A jeweller holds gold bars in Cairo, Egypt, March 9, 2026. (Reuters)
A jeweller holds gold bars in Cairo, Egypt, March 9, 2026. (Reuters)

Gold fell to a three-week low on Tuesday, as elevated oil prices kept inflation concerns high, while investors awaited key central bank decisions this week to see if the Middle East conflict has altered the interest rate outlook.

Spot gold was down 1.1% at $4,628.63 per ounce, ‌as of 0746 GMT, ‌its lowest level since April 7. ‌US ⁠gold futures for June ⁠delivery fell 1.1% to $4,642.90.

US President Donald Trump is unhappy with the latest Iranian proposal on resolving the two-month war, a US official said, dampening hopes for a resolution to the conflict that has disrupted energy supplies, fueled inflation, and killed thousands.

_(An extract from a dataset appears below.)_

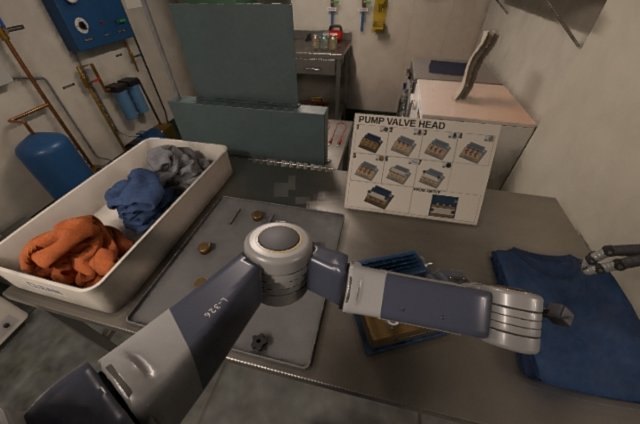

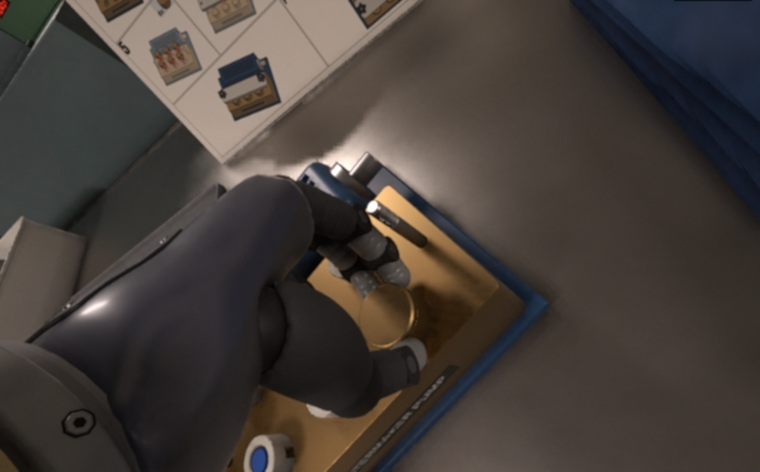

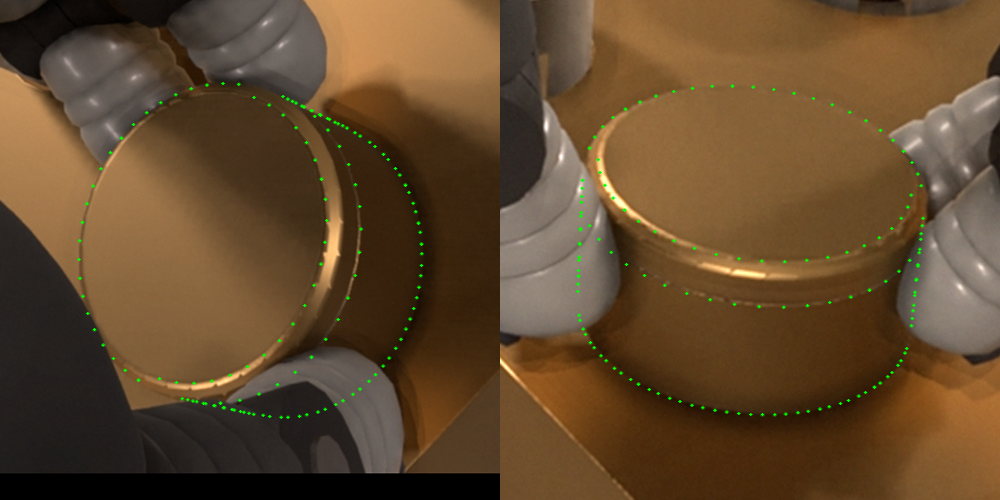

"Geopolitical headlines are still the main driver (of gold prices). In the ⁠event of a deal (between the US and Iran) ‌or an interim deal, the ‌dollar should weaken, and gold will likely break out to the upside," ‌said Edward Meir, analyst at Marex.

The dollar gained, ‌and oil prices rose above $111 a barrel, as the crucial Strait of Hormuz waterway remained largely shut.

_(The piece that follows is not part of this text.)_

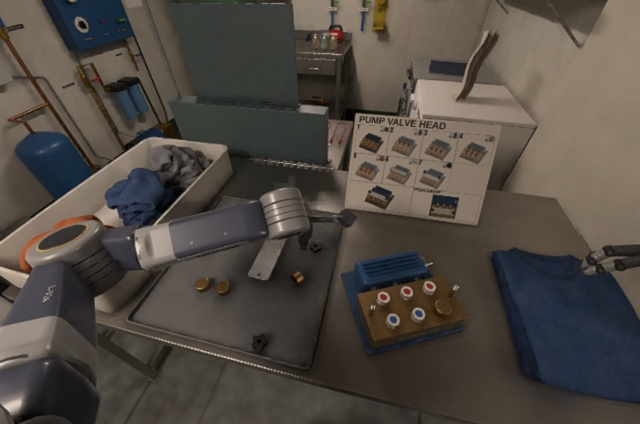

Higher crude oil prices can stoke inflation by raising transportation and production costs, increasing the likelihood of higher ‌interest rates.

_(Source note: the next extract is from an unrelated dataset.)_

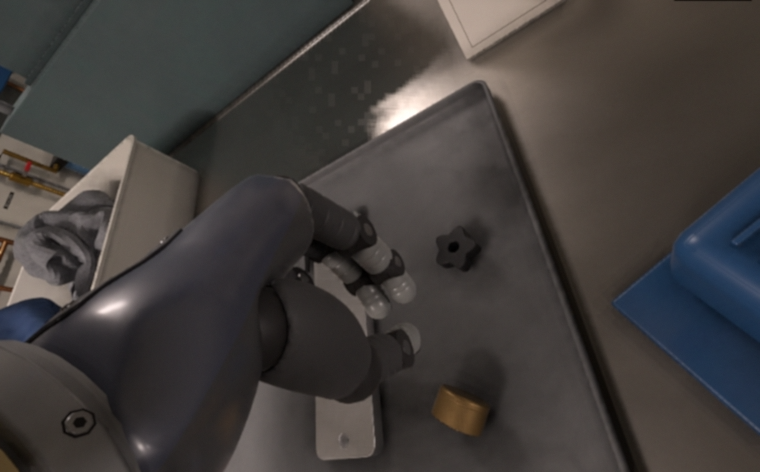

While gold is considered an inflation hedge, high interest rates make yield-bearing assets ⁠more attractive, weighing ⁠on its appeal.

The Bank of Japan kept interest rates steady on Tuesday but three of its nine-member board proposed hiking borrowing costs, signaling policymakers' concerns over inflationary pressures from the Middle East conflict.

The US Federal Reserve is also widely expected to hold interest rates steady at the end of its two-day meeting on Wednesday.

Investors will be focusing on other central bank decisions this week, including those from the European Central Bank, the Bank of England and the Bank of Canada.

Spot silver fell 2.9% to $73.28 per ounce, platinum lost 1.6% to $1,951.33, and palladium was down 1.6% at $1,453.38.